The ADAPT Study: Use of Emtricitabine and Tenofovir Disoproxil Fumarate for Pre-Exposure Prophylaxis (PrEP)

NCT ID: NCT01327651

Last Updated: 2025-03-27

Basic Information

• Recruitment Status: COMPLETED
• Clinical Phase: PHASE2
• Total Enrollment: 622 participants
• Study Classification: INTERVENTIONAL
• Study Start Date: 2011-08-31
• Study Completion Date: 2014-12-31

Brief Summary

Pre-exposure prophylaxis (PrEP) is a method of preventing HIV infection through the use of antiretroviral (ARV) medications before exposure to HIV. This study will examine the feasibility of different methods of dosing for a PrEP regimen. Three methods of delivery will be compared: daily, time-based, and event-based.

Detailed Description

No single strategy for the prevention of HIV has emerged as consistently used and successful, so multiple strategies have been developed. PrEP involves delivering ARV medications to people before they are exposed to HIV, in order to prevent infection. The optimal method of delivering PrEP has not yet been determined. This study will examine the feasibility of delivering PrEP in three methods. Daily dosing involves receiving ARV medications every day; time-driven dosing involves receiving ARV medications twice weekly plus a post-exposure dose; and event-driven dosing involves receiving ARV medications before and after a potential exposure to HIV. The ARV medication that will be used in this study is a combination pill that contains emtricitabine and tenofovir disoproxil fumarate (FTC/TDF). Recent research studies have shown that, if taken consistently, a daily oral dose of FTC/TDF can reduce the risk of HIV infection.

This study will enroll HIV-uninfected men who have sex with men and transgender women (MSM/TGW) and women who have sex with men (WSM). Participation will last 34 weeks. All participants will be given a combination pill that contains FTC/TDF. For the first 5 weeks, all participants will come to the study clinic weekly to receive a single dose of FTC/TDF.

At Week 6, participants will be randomly assigned to one of three groups. In the daily dosing group, participants will take FTC/TDF once a day. In the time-dosing group, participants will take FTC/TDF twice per week and another dose after sexual intercourse (a post-exposure dose). In the event-dosing group, participants will take FTC/TDF before and after sexual intercourse. During this part of the study, participants will be given FTC/TDF to take on their own. Every week, from Week 6 to Week 29, study officials will call to ask questions about how many pills participants have taken and when they have had sexual intercourse. Participants will also complete computer-assisted self-interviews (CASIs).

Study visits will occur at enrollment, once a week for the first 5 weeks, and then once a month until Week 34. Assessment will include recording of medical history, completing an interview about sexual practices and background, and collection of blood, urine, and hair samples. Select study visits will include vaginal practices assessment (including use of lubricants and vaginal cleansing practices), family planning assessments (for women), and sex hormones assessments (for men).

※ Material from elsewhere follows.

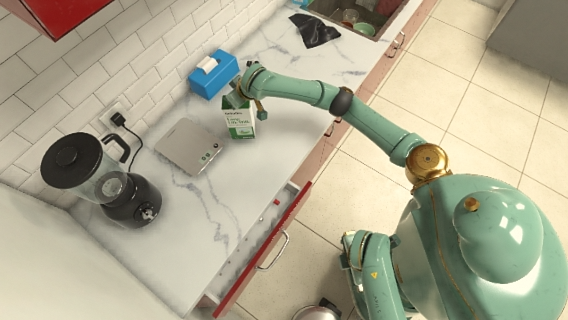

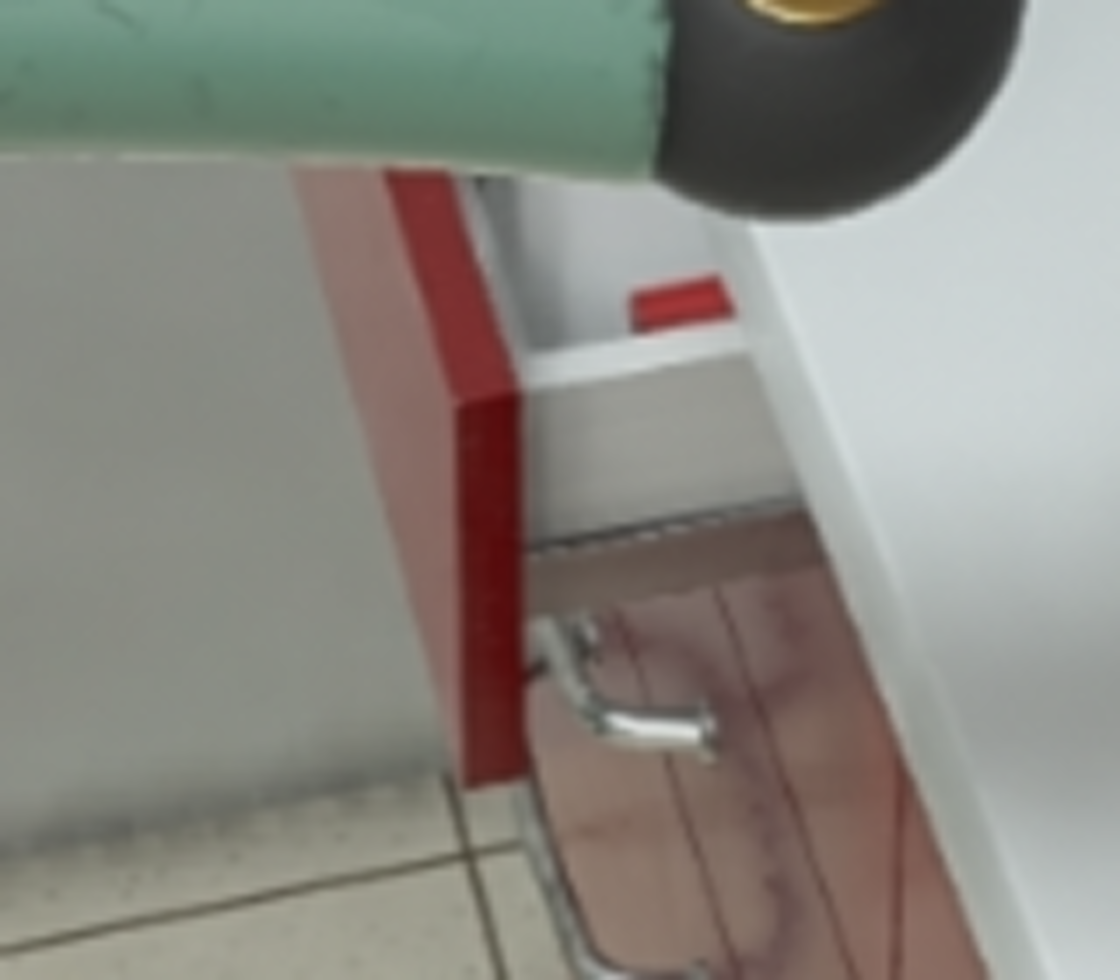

Participants who acquire HIV infection during the study will discontinue study product. These participants will continue to be followed after enrollment at Weeks 4, 6, 10, 14, 18, 22, 26, 30, and every 12 weeks thereafter, as appropriate, until the last study participant completes follow-up at the study site. Participants whose first reactive HIV rapid test is at Week 34 who are later confirmed to be HIV infected will also be followed every 12 weeks after their Week 30 visit until the last study participant completes follow-up at the study site. Participants who acquire HIV infection during the study will undergo select protocol procedures and will receive counseling and referrals for HIV treatment.

Conditions

HIV Infections

Study Design

• Allocation Method: RANDOMIZED
• Intervention Model: PARALLEL
• Primary Study Purpose: PREVENTION
• Blinding Strategy: NONE

Study Groups

Daily dosing

Participants will receive oral FTC/TDF daily.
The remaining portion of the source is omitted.